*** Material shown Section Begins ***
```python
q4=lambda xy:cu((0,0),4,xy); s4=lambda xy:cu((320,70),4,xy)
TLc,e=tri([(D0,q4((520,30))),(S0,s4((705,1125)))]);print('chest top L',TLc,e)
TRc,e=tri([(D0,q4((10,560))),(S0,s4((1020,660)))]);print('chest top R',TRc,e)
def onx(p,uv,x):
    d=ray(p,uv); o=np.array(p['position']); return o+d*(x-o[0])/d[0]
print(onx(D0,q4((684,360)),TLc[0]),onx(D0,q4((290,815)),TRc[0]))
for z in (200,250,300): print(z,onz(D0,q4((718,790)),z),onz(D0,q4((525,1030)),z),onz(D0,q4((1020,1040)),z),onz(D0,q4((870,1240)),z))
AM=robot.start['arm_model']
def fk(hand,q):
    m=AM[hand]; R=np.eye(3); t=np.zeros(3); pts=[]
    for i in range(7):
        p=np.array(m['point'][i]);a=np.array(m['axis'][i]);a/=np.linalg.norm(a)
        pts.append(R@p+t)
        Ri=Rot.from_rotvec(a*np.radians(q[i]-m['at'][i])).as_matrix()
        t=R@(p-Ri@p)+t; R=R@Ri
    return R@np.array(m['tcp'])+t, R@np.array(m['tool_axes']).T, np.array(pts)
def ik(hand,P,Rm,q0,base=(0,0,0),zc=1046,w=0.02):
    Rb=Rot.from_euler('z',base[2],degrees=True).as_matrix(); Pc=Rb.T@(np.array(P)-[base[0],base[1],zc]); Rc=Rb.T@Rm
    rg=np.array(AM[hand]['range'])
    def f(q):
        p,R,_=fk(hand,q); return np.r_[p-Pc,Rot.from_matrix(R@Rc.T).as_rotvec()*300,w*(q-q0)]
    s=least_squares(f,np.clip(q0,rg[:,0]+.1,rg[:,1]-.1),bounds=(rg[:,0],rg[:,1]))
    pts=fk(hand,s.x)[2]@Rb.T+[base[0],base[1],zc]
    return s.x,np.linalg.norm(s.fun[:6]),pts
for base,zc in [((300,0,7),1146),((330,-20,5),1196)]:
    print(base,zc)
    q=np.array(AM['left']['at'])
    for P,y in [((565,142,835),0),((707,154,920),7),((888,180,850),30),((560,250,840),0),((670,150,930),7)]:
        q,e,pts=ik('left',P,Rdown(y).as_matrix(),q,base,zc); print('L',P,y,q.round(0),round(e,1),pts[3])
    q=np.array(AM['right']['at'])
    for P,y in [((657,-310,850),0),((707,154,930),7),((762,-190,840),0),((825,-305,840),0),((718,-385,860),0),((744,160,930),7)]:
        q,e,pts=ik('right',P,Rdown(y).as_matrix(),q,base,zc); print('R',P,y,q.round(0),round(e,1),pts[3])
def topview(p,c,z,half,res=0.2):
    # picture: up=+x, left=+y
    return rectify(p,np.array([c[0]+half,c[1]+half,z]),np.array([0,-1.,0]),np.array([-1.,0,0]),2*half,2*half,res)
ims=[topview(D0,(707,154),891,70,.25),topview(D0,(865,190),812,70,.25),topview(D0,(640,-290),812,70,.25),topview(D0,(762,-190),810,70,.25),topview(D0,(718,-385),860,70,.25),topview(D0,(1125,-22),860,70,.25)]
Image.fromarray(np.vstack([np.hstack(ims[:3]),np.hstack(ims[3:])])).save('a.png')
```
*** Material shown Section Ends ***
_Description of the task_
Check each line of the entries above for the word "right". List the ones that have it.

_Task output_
    q=np.array(AM['right']['at'])
        q,e,pts=ik('right',P,Rdown(y).as_matrix(),q,base,zc); print('R',P,y,q.round(0),round(e,1),pts[3])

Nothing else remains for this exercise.